4) It’s getting harder to figure out what economic news that sounds like good news is actually good news. Home sales are up, we’re told, and that’s good news. Or is it?
Realtor Teresa Boardman, who writes the St. Paul Real Estate blog, has crunched the numbers and has a different take.
Some see the increase in sales as a sign that the housing market is on the rebound. I don’t see it that way. I think the numbers mean that a bunch of foreclosures sold because the prices were so low and the tax incentive helped fuel the buying.

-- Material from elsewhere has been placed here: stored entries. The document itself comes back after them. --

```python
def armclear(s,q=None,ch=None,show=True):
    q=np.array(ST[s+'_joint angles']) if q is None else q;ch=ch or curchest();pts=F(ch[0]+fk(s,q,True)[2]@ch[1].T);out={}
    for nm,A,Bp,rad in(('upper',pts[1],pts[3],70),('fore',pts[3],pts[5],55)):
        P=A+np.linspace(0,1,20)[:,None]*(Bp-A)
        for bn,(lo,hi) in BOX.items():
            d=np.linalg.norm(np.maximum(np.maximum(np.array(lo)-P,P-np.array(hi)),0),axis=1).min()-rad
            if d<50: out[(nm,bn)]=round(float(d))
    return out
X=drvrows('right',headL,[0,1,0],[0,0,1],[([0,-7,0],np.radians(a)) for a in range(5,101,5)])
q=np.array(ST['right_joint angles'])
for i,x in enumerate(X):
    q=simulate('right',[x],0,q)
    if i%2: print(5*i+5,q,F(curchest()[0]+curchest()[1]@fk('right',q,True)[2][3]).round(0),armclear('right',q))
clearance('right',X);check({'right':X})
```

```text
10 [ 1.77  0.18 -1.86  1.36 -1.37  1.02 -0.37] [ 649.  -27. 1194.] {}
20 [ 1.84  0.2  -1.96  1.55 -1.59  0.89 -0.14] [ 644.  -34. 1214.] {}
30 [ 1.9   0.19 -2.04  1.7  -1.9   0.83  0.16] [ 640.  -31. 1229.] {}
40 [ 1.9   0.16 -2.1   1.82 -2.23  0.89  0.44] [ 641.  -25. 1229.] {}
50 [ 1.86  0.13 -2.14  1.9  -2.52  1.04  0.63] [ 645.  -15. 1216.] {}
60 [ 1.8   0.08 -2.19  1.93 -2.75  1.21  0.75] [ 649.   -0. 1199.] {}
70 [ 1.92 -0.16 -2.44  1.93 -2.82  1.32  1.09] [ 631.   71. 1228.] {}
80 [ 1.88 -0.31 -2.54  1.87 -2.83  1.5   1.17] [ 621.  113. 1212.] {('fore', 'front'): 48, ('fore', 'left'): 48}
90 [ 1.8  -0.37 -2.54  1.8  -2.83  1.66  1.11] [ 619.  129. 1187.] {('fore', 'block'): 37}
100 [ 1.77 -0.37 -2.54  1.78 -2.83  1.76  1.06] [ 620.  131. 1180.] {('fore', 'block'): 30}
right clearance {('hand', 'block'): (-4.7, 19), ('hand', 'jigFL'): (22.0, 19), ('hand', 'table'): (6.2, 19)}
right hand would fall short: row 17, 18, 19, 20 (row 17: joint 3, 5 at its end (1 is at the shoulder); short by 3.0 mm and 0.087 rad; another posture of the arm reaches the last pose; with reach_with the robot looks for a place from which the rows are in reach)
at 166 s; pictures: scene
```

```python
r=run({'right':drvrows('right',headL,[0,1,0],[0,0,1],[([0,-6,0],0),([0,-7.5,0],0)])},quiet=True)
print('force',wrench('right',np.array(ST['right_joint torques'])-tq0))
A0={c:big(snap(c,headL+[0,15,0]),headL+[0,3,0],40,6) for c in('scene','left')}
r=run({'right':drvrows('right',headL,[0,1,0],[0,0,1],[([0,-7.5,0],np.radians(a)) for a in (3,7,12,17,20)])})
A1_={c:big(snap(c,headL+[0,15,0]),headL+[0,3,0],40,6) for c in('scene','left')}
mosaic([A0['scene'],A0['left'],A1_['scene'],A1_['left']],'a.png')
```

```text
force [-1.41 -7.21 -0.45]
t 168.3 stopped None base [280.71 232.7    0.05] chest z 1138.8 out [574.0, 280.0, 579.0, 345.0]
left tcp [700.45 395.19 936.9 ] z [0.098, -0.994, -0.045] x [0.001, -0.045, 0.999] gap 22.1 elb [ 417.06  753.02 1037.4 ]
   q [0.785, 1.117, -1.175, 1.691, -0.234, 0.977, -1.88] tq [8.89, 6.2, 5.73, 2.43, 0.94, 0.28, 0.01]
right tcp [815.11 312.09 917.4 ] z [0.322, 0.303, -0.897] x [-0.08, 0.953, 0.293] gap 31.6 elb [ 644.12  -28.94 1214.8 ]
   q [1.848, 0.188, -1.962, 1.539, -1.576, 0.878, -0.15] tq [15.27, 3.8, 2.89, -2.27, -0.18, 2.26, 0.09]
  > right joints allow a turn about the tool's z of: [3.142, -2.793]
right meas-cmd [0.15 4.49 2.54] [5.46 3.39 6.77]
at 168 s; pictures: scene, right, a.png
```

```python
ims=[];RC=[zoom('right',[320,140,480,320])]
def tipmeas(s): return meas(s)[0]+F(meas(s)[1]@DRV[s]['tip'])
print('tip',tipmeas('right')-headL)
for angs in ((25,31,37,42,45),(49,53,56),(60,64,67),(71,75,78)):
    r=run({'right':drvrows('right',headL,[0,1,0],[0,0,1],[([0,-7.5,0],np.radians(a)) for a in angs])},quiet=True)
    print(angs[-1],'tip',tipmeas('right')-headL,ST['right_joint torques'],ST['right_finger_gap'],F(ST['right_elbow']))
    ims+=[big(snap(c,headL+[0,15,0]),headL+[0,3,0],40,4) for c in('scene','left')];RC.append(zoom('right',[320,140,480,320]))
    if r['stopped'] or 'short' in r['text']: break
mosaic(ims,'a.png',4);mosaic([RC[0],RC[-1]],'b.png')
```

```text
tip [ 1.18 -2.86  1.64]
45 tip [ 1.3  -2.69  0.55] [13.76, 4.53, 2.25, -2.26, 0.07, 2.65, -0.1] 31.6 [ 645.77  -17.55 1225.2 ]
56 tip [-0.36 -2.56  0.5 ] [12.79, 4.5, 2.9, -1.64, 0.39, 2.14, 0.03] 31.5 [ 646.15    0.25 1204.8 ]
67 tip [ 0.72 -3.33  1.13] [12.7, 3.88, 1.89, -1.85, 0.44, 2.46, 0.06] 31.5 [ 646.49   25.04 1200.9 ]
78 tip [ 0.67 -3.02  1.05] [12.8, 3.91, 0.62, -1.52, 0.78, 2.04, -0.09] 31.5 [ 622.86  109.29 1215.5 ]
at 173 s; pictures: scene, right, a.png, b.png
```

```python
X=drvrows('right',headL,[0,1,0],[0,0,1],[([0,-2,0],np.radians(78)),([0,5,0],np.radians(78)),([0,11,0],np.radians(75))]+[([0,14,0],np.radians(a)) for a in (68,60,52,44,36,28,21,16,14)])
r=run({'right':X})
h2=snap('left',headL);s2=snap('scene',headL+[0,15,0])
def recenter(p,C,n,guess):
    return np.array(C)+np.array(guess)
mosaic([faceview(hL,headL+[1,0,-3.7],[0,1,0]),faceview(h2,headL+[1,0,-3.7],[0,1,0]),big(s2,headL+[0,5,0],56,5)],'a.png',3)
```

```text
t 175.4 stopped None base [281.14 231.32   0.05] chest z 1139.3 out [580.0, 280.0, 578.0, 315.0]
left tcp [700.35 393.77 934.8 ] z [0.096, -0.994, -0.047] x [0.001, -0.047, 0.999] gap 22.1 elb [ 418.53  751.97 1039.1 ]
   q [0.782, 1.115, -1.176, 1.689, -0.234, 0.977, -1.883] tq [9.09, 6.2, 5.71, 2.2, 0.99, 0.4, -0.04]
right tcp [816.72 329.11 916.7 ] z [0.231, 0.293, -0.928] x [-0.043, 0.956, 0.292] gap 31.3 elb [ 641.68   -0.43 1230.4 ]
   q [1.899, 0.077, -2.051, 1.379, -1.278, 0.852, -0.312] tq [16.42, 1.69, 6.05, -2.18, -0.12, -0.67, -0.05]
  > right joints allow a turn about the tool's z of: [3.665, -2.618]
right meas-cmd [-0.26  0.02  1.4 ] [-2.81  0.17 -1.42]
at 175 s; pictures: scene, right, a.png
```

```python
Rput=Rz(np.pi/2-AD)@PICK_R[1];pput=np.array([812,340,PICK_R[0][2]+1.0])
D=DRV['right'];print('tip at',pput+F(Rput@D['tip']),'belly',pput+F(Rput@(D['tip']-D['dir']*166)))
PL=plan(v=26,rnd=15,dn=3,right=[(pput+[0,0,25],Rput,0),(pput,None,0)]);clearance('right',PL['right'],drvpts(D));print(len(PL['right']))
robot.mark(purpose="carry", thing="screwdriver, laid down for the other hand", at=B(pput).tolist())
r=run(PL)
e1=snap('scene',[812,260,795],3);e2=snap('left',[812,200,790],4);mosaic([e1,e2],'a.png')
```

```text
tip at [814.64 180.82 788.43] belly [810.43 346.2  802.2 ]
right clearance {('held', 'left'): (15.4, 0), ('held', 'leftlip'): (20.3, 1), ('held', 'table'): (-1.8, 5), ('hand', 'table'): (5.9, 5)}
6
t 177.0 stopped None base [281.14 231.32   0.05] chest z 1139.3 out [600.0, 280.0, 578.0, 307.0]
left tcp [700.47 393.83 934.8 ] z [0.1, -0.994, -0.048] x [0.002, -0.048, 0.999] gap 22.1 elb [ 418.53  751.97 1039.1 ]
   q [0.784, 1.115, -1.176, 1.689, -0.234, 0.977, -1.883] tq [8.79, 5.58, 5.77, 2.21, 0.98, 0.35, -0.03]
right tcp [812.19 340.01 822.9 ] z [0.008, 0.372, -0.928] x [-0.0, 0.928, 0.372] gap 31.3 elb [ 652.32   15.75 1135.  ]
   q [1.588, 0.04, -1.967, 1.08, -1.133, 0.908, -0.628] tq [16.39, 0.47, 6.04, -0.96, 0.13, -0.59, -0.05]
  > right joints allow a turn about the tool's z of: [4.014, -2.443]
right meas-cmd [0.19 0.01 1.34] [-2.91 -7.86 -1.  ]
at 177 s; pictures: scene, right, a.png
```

5) Two days, two stories. Tuesday: Fewer lifeguards at beaches around Twin Cities, the Star Tribune reported. Today’s story: Boy, 6, Critical After Pulled From Metro Lake, says WCCO.
“They were playing and one just didn’t come up from the water. From what I heard is that the lifeguard saw it right away, instantly, and went over and made sure that the kids in the raft stayed in one spot. They had other lifeguards and people there scouring the water and found the boy fairly quickly,” a witness told the TV station.
Here’s hoping the young man pulls through and here’s big props for the lifeguards, without whom, it’s safe to say, this boy would be dead this morning, and we’d be talking about the need to save four or five cents per household in city budgets by dumping a few lifeguards.
Are we sure we want to do this?
Update 12:47 p.m. – Sad news. The young man has died.
WHAT WE’RE DOING
Midmorning (9-11 a.m.) – First hour: Will the green economy live up to its promise? Second hour: Romance. Espionage. Parisian cafes and back alleys in Berlin. These are the elements that make the novels of Alan Furst among the best in the spy genre. He joins Midmorning to discuss his latest novel, and his fascination with World War II-era Europe.
Midday (11 a.m. – 1 p.m.) – Kurt Zellers, the new House Minority Leader in Minnesota, sits down with Gary Eichten for a chat in the first hour. Second hour: Economist Robert Frank, speaking at the Commonwealth Club of California about “Common Sense Principles for Troubled Times.” Here’s a speech he gave at YouTube well before the meltdown. See if he got it right.
Talk of the Nation (1 – 3 p.m.) – First hour: In the fight over health care reform — is private insurance the problem? Second hour: Why is homosexuality apparently fair game for jokes when ethnic slurs, for example, are not?
All Things Considered (3-6:30 p.m.) – Is there a solution at hand to the problem of aging septic systems near Minnesota’s lakes? Could be. Dan Gunderson will have that story. MPR’s Lorna Benson will report on advocates for the homeless, who say the governor’s unallotment puts a big burden on people with no permanent place to live. The Minnesota Department of Health is meeting with taconite miners to recruit them for an intensive study on cancer among miners.
Some PR pros will opine on how to handle a crisis like, for example, admitting to your cheatin’ heart.